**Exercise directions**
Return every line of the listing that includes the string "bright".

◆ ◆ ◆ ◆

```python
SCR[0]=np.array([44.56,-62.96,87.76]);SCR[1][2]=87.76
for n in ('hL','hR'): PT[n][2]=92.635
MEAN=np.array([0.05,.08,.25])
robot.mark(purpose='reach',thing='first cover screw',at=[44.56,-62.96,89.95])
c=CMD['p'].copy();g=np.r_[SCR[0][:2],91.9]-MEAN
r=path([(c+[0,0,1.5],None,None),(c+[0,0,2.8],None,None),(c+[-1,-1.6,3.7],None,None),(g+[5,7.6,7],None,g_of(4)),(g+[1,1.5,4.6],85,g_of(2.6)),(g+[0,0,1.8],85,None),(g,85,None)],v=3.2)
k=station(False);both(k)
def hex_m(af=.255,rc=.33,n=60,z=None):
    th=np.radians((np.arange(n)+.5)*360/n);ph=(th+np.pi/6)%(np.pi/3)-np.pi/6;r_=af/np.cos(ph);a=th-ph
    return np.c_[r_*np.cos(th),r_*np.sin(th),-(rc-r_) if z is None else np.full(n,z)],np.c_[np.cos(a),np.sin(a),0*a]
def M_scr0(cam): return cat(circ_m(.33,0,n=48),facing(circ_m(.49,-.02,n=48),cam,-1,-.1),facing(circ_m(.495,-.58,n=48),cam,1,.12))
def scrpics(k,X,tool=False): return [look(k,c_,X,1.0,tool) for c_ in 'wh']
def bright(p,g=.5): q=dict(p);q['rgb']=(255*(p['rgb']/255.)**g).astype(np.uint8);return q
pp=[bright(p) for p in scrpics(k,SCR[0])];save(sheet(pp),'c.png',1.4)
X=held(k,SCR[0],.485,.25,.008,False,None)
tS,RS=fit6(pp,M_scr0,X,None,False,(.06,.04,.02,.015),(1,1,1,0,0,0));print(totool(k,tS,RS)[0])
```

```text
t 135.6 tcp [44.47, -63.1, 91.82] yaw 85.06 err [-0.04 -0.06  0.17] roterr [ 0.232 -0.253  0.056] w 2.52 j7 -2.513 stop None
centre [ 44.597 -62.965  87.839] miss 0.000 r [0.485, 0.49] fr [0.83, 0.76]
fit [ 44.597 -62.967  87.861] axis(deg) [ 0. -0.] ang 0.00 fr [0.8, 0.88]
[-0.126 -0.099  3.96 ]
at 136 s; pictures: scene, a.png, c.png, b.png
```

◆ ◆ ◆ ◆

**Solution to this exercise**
def bright(p,g=.5): q=dict(p);q['rgb']=(255*(p['rgb']/255.)**g).astype(np.uint8);return q
pp=[bright(p) for p in scrpics(k,SCR[0])];save(sheet(pp),'c.png',1.4)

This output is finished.